Menteri Yang Ting Hoo berusia kurang lebih lima puluh empat tahun, lebih muda dibandingkan Menteri Cang Ku Ceng dan biarpun matanya sipit, namun sepasang mata itu memiliki sinar kilat yang membayangkan kecerdikannya. Setelah memasuki ruangan tamu dan membalas penghormatan dua orang tamunya, pembesar itu lalu memberi isyarat kepada para penjaga untuk meninggalkan ruangan itu.

Melihat dua orang tamunya kelihatan heran melihat dia menyuruh semua pengawal pergi, pembesar itu tersenyum dan mengelus jenggotnya.

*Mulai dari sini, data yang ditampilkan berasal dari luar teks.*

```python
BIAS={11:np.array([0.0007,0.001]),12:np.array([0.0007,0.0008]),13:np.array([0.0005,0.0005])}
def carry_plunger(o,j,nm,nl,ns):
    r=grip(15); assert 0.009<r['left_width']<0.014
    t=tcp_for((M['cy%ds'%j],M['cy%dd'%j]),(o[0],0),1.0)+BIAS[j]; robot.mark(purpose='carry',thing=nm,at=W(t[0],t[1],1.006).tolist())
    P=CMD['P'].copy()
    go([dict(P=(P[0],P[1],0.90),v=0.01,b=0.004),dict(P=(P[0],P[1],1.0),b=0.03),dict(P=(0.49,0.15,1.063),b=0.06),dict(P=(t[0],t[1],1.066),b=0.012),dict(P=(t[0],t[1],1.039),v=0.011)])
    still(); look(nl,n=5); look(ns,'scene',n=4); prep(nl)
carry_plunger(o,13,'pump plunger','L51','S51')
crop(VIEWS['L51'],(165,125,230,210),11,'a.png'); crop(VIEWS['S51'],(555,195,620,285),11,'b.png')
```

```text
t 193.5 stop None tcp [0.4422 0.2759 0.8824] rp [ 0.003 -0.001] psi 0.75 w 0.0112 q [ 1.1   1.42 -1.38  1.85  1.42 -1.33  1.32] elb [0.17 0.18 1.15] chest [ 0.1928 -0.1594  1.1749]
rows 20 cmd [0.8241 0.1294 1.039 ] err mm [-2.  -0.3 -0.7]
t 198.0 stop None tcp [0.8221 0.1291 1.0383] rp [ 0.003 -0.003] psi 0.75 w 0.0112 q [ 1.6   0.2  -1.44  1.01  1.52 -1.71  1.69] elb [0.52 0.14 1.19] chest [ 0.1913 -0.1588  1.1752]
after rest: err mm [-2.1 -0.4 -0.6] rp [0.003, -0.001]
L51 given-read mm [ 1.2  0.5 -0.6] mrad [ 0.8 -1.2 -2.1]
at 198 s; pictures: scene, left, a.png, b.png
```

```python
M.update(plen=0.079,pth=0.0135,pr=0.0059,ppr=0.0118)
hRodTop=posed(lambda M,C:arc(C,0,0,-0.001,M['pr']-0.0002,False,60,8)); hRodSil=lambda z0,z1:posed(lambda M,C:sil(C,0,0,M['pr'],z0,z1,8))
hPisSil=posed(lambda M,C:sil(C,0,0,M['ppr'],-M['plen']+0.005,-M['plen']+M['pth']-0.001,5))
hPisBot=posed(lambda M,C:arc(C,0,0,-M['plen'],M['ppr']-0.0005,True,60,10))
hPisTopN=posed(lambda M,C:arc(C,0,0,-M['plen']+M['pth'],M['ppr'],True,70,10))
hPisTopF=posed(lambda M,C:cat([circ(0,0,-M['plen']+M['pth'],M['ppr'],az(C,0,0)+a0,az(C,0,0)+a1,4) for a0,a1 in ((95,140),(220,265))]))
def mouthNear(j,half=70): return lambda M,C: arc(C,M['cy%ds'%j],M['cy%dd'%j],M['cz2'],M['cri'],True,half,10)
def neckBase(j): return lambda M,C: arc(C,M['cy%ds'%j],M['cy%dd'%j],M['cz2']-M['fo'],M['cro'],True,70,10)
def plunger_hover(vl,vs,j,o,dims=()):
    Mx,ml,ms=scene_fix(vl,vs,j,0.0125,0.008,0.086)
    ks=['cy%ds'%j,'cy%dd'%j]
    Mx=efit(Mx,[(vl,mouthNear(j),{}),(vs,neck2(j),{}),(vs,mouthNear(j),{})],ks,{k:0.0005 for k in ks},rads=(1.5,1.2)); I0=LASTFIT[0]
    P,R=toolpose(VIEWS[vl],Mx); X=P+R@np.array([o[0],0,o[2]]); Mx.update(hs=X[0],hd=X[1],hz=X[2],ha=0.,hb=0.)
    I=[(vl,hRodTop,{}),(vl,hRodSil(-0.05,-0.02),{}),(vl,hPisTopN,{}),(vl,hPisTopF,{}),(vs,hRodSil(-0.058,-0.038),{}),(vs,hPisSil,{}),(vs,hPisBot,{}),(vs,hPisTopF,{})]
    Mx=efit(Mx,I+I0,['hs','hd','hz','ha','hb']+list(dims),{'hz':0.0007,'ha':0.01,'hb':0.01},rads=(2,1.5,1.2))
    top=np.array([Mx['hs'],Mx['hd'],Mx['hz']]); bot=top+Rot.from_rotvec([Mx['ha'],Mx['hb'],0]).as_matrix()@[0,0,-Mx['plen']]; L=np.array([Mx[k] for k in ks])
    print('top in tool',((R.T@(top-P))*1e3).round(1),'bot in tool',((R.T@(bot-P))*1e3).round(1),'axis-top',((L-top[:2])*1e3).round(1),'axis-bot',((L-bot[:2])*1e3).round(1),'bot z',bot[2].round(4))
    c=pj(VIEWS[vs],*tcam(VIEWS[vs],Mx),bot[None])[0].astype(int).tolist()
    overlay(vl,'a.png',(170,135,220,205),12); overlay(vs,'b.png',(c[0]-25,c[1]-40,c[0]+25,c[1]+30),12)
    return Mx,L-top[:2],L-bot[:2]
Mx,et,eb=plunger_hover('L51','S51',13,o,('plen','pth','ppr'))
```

"Kami telah mengenal baik nama besar ji-wi yang gagah perkasa. Kalau ji-wi saat ini berkunjung dan minta bertemu dengan kami, jelas bahwa ji-wi tetu membawa berita yang teramat penting. Oleh karena itu, sebaiknya kalau tidak ada orang lain yang mendengar agar lebih leluasa ji-wi menyampaikannya kepada kami."

Hay Hay dan Kui Hong saling pandang. Betapa cerdik dan bijaksananya pembesar ini dapat dilihat dari sikapnya itu.

“Tepat sekali dugaan paduka, Tai-jin." kata Hay Hay sambil mengeluarkan gulungan kertas bernoda darah itu. "Saya ingin menghaturkan surat laporan yang amat penting ini."

Melihat gulungan kertas itu, Menteri Yang berseru,
"Aih, jadi benarkah berita yang kami dapat bahwa ada surat laporan rahasia yang ditulis oleh seorang siucai tua dari Cang-cow yang diperebutkan oleh orang-orang kang-ouw? Inikah surat itu?"